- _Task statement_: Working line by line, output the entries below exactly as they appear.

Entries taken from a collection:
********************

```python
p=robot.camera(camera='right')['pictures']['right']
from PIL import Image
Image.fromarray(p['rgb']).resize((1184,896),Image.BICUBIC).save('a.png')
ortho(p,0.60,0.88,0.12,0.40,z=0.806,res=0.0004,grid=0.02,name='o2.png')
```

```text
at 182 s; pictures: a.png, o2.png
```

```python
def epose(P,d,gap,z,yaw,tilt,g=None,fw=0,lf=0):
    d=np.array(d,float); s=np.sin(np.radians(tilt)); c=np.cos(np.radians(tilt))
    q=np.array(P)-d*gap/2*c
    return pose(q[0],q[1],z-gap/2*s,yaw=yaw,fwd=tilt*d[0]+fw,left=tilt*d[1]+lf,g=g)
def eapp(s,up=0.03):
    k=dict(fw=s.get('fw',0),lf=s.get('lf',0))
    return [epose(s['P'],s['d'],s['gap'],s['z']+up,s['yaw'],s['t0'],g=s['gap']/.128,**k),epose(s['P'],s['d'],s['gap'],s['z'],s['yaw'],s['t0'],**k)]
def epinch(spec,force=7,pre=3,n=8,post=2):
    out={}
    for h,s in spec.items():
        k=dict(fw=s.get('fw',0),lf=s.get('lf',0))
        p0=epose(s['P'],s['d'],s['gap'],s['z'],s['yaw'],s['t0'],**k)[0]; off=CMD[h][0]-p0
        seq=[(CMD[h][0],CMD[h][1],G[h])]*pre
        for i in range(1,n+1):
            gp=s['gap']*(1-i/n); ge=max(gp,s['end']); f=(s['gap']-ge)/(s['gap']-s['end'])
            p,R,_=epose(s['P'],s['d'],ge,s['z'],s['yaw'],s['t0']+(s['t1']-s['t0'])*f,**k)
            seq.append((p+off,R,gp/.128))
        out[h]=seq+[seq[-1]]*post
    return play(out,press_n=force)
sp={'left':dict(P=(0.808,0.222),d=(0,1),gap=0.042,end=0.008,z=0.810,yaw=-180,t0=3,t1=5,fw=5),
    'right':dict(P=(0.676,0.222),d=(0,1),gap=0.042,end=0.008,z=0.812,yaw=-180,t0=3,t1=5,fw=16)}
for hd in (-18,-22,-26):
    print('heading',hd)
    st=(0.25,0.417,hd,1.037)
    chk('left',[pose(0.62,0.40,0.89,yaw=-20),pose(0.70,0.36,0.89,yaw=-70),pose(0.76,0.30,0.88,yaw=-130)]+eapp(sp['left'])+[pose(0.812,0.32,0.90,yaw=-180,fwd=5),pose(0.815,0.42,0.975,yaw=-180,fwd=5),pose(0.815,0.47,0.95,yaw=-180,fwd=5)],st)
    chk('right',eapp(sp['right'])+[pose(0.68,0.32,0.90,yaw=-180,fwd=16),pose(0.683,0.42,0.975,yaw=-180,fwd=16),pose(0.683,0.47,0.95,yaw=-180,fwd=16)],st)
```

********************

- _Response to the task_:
```python
p=robot.camera(camera='right')['pictures']['right']
from PIL import Image
Image.fromarray(p['rgb']).resize((1184,896),Image.BICUBIC).save('a.png')
ortho(p,0.60,0.88,0.12,0.40,z=0.806,res=0.0004,grid=0.02,name='o2.png')
```

```text
at 182 s; pictures: a.png, o2.png
```

```python
def epose(P,d,gap,z,yaw,tilt,g=None,fw=0,lf=0):
    d=np.array(d,float); s=np.sin(np.radians(tilt)); c=np.cos(np.radians(tilt))
    q=np.array(P)-d*gap/2*c
    return pose(q[0],q[1],z-gap/2*s,yaw=yaw,fwd=tilt*d[0]+fw,left=tilt*d[1]+lf,g=g)
def eapp(s,up=0.03):
    k=dict(fw=s.get('fw',0),lf=s.get('lf',0))
    return [epose(s['P'],s['d'],s['gap'],s['z']+up,s['yaw'],s['t0'],g=s['gap']/.128,**k),epose(s['P'],s['d'],s['gap'],s['z'],s['yaw'],s['t0'],**k)]
def epinch(spec,force=7,pre=3,n=8,post=2):
    out={}
    for h,s in spec.items():
        k=dict(fw=s.get('fw',0),lf=s.get('lf',0))
        p0=epose(s['P'],s['d'],s['gap'],s['z'],s['yaw'],s['t0'],**k)[0]; off=CMD[h][0]-p0
        seq=[(CMD[h][0],CMD[h][1],G[h])]*pre
        for i in range(1,n+1):
            gp=s['gap']*(1-i/n); ge=max(gp,s['end']); f=(s['gap']-ge)/(s['gap']-s['end'])
            p,R,_=epose(s['P'],s['d'],ge,s['z'],s['yaw'],s['t0']+(s['t1']-s['t0'])*f,**k)
            seq.append((p+off,R,gp/.128))
        out[h]=seq+[seq[-1]]*post
    return play(out,press_n=force)
sp={'left':dict(P=(0.808,0.222),d=(0,1),gap=0.042,end=0.008,z=0.810,yaw=-180,t0=3,t1=5,fw=5),
    'right':dict(P=(0.676,0.222),d=(0,1),gap=0.042,end=0.008,z=0.812,yaw=-180,t0=3,t1=5,fw=16)}
for hd in (-18,-22,-26):
    print('heading',hd)
    st=(0.25,0.417,hd,1.037)
    chk('left',[pose(0.62,0.40,0.89,yaw=-20),pose(0.70,0.36,0.89,yaw=-70),pose(0.76,0.30,0.88,yaw=-130)]+eapp(sp['left'])+[pose(0.812,0.32,0.90,yaw=-180,fwd=5),pose(0.815,0.42,0.975,yaw=-180,fwd=5),pose(0.815,0.47,0.95,yaw=-180,fwd=5)],st)
    chk('right',eapp(sp['right'])+[pose(0.68,0.32,0.90,yaw=-180,fwd=16),pose(0.683,0.42,0.975,yaw=-180,fwd=16),pose(0.683,0.47,0.95,yaw=-180,fwd=16)],st)
```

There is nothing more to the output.